Les tapis traditionnels Marocains

La fabrication de tapis au Maroc n’a pas profiter de l’intérêt qu’il mérite de la part des historiens. Ibn Khaldoun, dans ses Prolégomènes, écrit à la fin du XIVe siècle, évoque à plusieurs reprises les métiers qui se pratiquaient en son temps, en particulier le lissage de tissu avec lequel il a traité en cinq lignes sans faire la moindre allusion à la moquette.

C’est seulement à la fin du XIXe et au début du XXe siècle que la littérature étrangère: français, allemand, anglais et même américains ont commencé à découvrir le tapis marocain, et de définir les différents types, indiquent leurs sites de production, sans approcher mais l’essence , leur histoire.

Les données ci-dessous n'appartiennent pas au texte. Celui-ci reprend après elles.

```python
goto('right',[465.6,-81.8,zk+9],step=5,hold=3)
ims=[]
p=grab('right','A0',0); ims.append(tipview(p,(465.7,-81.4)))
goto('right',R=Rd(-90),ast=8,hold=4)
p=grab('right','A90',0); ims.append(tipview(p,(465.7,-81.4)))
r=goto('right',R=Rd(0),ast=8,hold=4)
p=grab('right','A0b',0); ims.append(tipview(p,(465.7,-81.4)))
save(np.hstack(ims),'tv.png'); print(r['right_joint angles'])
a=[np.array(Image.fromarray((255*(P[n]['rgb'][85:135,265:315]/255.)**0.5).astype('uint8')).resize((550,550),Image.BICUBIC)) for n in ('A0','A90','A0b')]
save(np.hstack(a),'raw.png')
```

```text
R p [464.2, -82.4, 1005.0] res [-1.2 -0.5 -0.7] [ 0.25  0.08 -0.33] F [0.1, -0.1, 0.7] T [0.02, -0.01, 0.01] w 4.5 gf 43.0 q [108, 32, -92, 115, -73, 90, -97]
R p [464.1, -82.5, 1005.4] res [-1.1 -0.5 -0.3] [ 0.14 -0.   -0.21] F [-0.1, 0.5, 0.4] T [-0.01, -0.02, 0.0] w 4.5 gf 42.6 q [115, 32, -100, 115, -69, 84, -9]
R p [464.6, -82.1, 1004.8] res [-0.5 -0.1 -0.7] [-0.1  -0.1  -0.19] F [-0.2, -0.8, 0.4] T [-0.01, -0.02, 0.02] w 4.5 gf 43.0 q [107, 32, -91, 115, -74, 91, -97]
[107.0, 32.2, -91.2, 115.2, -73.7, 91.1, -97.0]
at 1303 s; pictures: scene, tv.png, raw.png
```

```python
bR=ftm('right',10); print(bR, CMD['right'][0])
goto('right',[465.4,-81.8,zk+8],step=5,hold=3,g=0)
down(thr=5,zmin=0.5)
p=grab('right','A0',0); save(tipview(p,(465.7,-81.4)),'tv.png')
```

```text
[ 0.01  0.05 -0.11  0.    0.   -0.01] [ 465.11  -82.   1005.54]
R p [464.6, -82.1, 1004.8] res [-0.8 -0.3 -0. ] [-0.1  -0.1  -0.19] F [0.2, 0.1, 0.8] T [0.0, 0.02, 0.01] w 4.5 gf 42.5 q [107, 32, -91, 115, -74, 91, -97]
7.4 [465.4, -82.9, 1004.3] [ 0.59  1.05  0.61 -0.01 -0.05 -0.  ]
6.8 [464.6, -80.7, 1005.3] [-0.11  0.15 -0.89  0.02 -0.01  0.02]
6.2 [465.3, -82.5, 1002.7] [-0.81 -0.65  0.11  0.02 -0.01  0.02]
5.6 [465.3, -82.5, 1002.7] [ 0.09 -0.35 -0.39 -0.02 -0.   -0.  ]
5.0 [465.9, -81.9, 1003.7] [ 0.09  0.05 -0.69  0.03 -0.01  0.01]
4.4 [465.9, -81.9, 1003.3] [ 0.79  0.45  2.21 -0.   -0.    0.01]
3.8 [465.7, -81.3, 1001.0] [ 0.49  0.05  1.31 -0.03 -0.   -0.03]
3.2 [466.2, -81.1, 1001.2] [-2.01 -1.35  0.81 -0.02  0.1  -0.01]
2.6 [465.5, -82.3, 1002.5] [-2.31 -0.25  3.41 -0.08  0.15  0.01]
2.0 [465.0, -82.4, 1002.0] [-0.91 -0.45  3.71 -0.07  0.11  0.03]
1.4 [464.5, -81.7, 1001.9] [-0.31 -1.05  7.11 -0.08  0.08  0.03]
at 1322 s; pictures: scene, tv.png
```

Les tapis marocains sont classés en deux catégories principales:

1 Les tapis de la ville se distinguent des tapis ruraux par la composition de la décoration qui est souvent floral, inspiré des tapis d’Asie mineure. Elles sont fines et denses. Leur fabrication a été limitée à Rabat-vente et Casablanca (anciennement Mediouna) et, récemment, le tapis de Fès. Quant à la technique de tissage, les tisserands utilisent l’encoche oriental appelé (de Gordiens sur deux fils de chaîne). Chaque encoche est un élément du dessin. Tous les compartiments, délimités par un contour, résultent en un changement des motifs et des couleurs.

Bandes, séparées par des listels, encadrent un champ central avec un fond rouge (garance rouge ou rouge cochenille) occupé soit par des médaillons et des motifs dans dispersées ou en quinconce, ou par un dôme central (Kobba) généralement couper dans les quatre coins par des arcs triangulaire avec degrés.

Quant à Casablanca et Médiouna tapis, ils sont caractérisés par leur domaine central de plus vaste occupée par de grands médaillons.

En outre, ces tapis sont caractérisées par une polychromie très accentué: rouge, bleu, vert, jaune, orange, noir et blanc.

2. tapis rurales se caractérisent par leurs dessins géométriques, exclusivement énoncées dans les diamants de dimensions variables. Rarement, (Marmoucha, Oulad Bou Sbaa tapis), humain ou animal de motifs se trouvent.

– Ceux de l’Atlas du Moyen-Orient, (Beni Ouaraine, Beni Alaham, Beni Sàddën, Ait youssi, sont tissés avec des laines blanches qui sont mélangés en petites quantités, laines brunes ou noires avec des touches jaunes, orange ou rouge.

– Ceux de l’ouest du Maroc (Beni M’guild, Beni M’Tir, Zayane, Ait sgouggou, Zemmour, Zaer) où les rouge domine, avec l’ocre, marron, jaune et violet. Depuis trois décennies, les collectionneurs ont dévoilé tapis qui n’ont pas été traités par P.Ricard, de Boujead.

– Ceux de Haut Atlas qui sont communément appelé ¤Glaoua¤ sont multicolore bleu, vert, orange très dense, noir et blanc.

– Ceux de Marrakech Haouz (Oulad Bou Sbaa, Hmer, Rehamna, Chiadma et attendez immour) où le rouge domine à tel point qu’elle constitue parfois la seule nuance de la moquette, sont généralement parsemé de plus ou moins ordonnée et motifs polychromes dans lequel architectures étranges sont parfois présentés, plus ou moins étranges formes humaines ou animales

– Ceux de l’est du Maroc: Beni Bon Yahi (Oujda Taourirt, dans la région de Berkane) ont un bleu, ou vert olive foncé dominante combiné avec un kermès rouges, accentué par des points orange ou jaune et blanc, les dessins sont formés par un grand réseau du diamant souvent enfermé dans un cadre de conception simple.